Radiation flux monitor for EUV lithography

Abstract

A device for monitoring radiation flux from a surface. The flux monitor is based on the photoelectric effect that occurs inherently when a reflective metal optic is exposed to a beam of energetic radiation. The incoming beam of energetic radiation is not totally reflected by the optic surface. That portion of the radiation absorbed by the optic generates photoelectrons producing a signal proportional to the incident radiation flux. By measuring this signal, an accurate determination of the radiation reflected by the optic surface can be made.

Description

CROSS-REFERENCE TO RELATED APPLICATIONS

[0002] Not applicable.

BACKGROUND OF THE INVENTION

[0003] This invention is directed to a device for measuring the flux of electromagnetic radiation from reflective optics and particularly the flux of radiation from reflective optics used in extreme ultraviolet (EUV) and x-ray lithography.
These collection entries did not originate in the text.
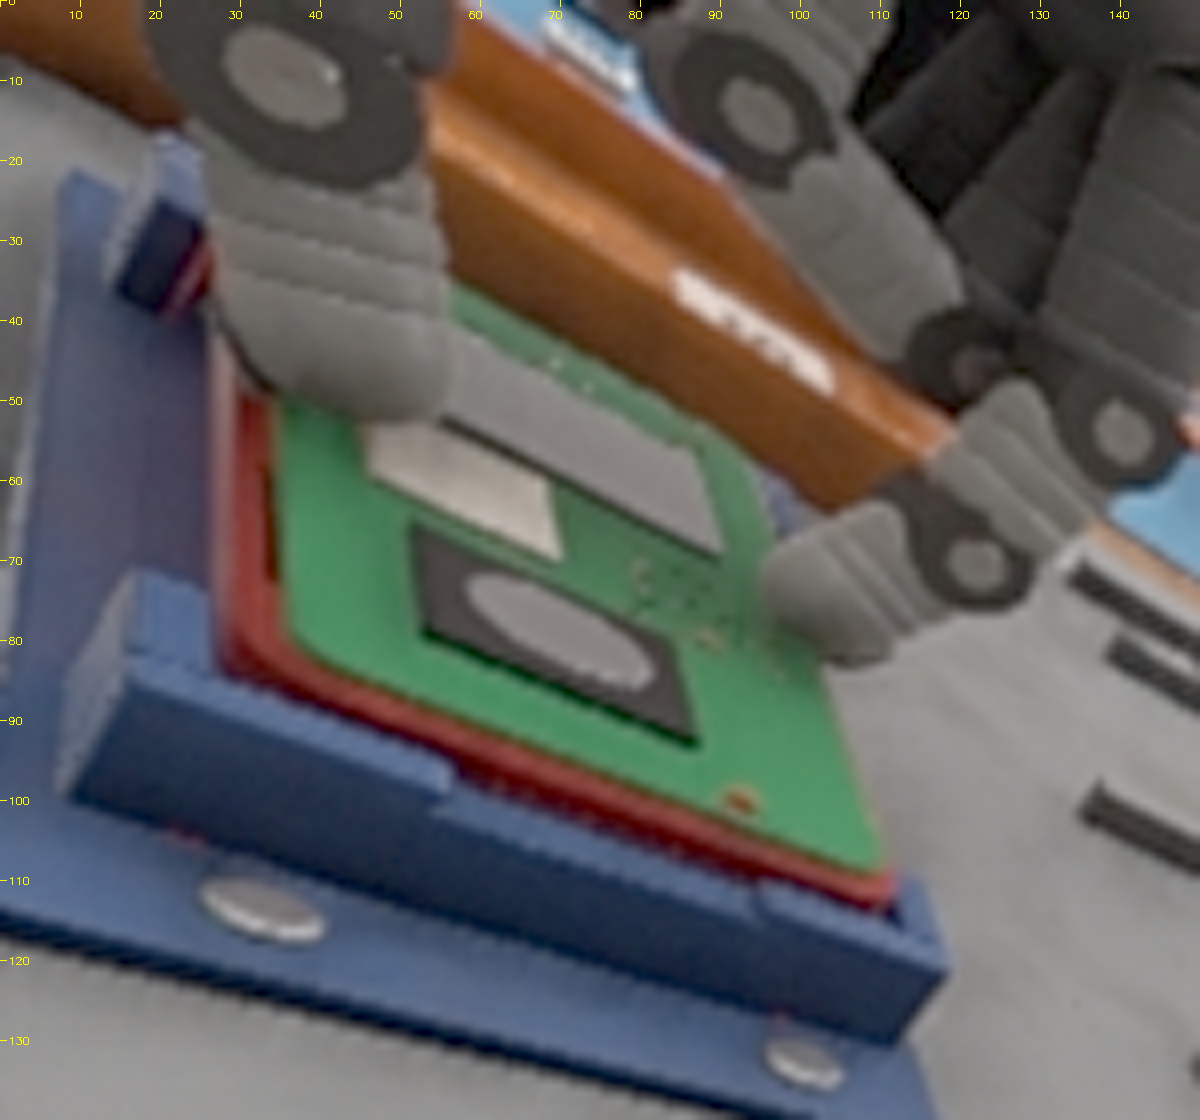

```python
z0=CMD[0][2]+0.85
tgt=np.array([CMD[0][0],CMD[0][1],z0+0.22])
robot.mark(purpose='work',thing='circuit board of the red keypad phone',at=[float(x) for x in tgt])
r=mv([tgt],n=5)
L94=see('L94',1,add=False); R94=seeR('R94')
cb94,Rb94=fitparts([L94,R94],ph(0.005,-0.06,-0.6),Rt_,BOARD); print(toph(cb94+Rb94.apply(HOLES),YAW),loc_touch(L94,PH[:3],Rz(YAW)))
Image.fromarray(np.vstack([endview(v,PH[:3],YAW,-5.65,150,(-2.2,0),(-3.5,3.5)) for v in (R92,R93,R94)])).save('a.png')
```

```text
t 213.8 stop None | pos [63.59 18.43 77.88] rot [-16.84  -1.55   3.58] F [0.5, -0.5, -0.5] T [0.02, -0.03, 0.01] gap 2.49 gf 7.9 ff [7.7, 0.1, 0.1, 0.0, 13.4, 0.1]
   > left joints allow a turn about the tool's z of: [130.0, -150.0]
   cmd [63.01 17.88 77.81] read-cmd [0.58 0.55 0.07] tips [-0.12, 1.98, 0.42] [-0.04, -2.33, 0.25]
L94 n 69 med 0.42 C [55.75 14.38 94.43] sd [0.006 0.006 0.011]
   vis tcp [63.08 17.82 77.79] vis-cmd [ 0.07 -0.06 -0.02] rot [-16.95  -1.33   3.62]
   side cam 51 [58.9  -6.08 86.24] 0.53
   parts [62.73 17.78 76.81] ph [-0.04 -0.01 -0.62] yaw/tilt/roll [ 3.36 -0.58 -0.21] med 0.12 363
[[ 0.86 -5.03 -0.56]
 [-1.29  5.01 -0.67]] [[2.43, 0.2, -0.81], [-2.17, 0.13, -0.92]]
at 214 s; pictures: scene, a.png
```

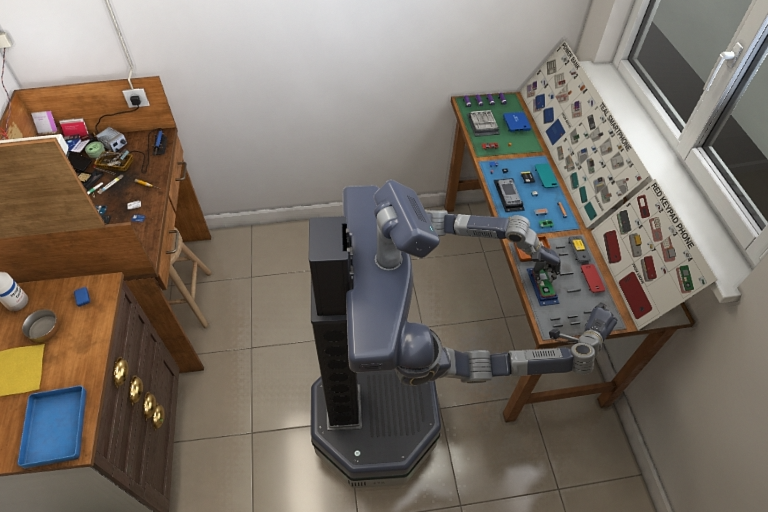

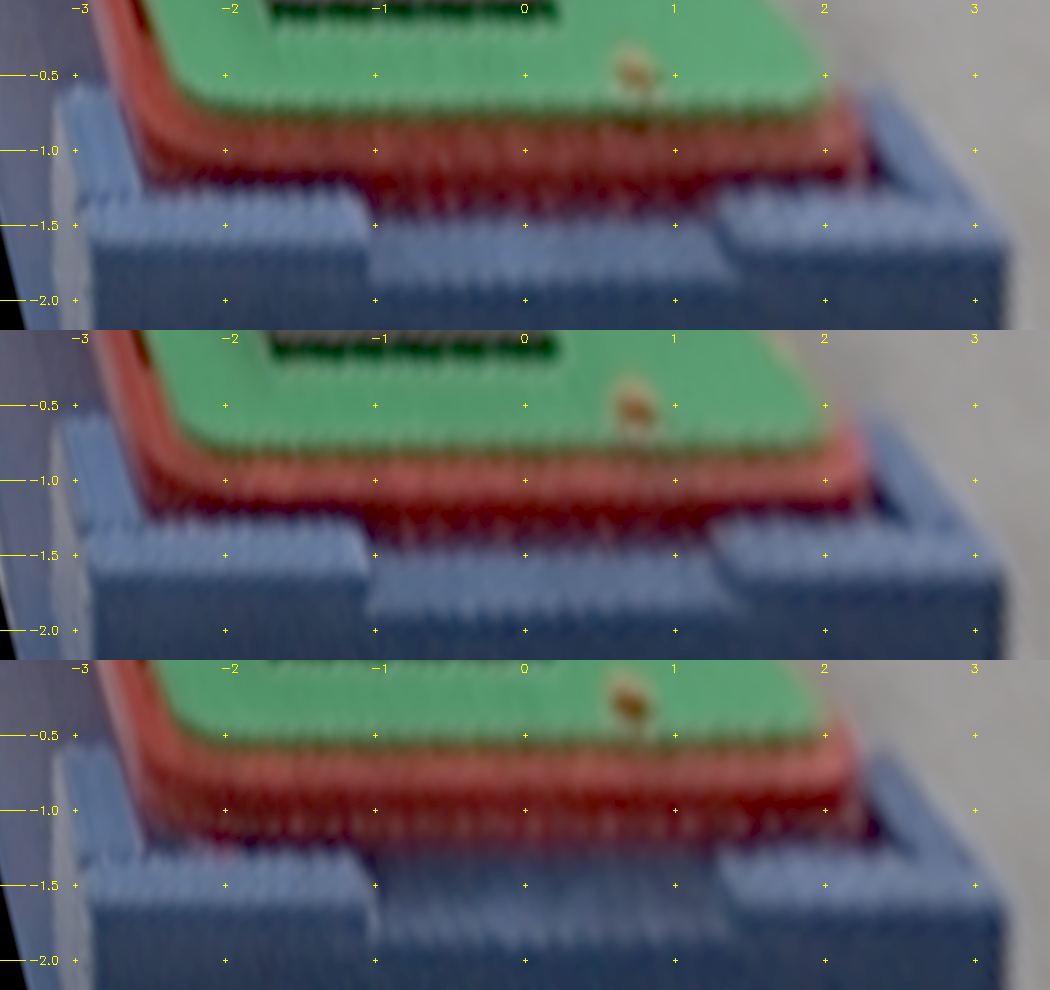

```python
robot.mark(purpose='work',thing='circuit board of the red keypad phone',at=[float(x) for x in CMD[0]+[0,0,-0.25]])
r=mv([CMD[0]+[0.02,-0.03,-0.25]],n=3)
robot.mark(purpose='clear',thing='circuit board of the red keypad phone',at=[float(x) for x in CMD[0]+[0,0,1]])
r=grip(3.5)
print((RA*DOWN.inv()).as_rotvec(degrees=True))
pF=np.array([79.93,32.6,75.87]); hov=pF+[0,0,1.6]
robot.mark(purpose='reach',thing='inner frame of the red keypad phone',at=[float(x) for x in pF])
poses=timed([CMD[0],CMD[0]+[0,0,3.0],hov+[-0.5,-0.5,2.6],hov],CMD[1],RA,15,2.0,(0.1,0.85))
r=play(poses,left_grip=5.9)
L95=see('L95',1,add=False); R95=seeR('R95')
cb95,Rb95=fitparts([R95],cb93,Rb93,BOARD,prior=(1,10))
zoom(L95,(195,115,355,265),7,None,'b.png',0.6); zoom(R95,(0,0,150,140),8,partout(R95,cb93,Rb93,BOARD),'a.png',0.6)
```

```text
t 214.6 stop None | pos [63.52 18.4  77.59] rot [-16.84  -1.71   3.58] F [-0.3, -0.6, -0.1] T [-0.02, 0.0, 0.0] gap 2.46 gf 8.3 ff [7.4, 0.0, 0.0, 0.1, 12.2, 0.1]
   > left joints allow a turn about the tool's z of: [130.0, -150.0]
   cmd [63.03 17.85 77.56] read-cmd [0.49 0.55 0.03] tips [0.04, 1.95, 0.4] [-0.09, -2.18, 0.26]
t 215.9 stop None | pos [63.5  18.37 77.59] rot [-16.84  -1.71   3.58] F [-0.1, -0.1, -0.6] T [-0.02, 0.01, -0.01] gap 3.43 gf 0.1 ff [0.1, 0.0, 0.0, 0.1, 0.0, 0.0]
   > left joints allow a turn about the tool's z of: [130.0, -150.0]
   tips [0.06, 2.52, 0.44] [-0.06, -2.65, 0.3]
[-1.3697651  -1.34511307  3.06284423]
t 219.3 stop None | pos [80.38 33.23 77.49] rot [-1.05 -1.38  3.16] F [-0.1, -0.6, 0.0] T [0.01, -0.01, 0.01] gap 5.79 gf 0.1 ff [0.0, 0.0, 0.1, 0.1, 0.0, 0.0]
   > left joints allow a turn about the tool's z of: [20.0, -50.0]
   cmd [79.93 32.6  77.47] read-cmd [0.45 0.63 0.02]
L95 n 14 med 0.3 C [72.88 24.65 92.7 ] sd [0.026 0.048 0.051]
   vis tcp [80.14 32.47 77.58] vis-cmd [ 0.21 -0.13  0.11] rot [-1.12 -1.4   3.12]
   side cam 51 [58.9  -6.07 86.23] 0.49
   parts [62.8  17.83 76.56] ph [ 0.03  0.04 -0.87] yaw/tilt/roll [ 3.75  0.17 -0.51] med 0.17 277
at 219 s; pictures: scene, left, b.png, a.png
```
[0004] Integrated circuits are presently manufactured using projection lithography. The basic components of an optical projection lithography system include a radiation source, a condenser system to collect the source radiation and direct it onto a mask, a mask containing the pattern to be printed on the wafer, and a reduction imaging lens system that projects an image of the mask pattern onto a wafer coated with a photosensitive resist material. The patterned photoresist is developed after exposure and the mask pattern etched onto the substrate.

[0005] In any lithographic system there can be variations in radiation flux, the quantity of radiation striking unit area in unit time, over the length of a single wafer exposure (dose) as well as from wafer to wafer. In order to ensure proper exposure of the photoresist material it is desirable to maintain control of radiation flux to within +/−1%.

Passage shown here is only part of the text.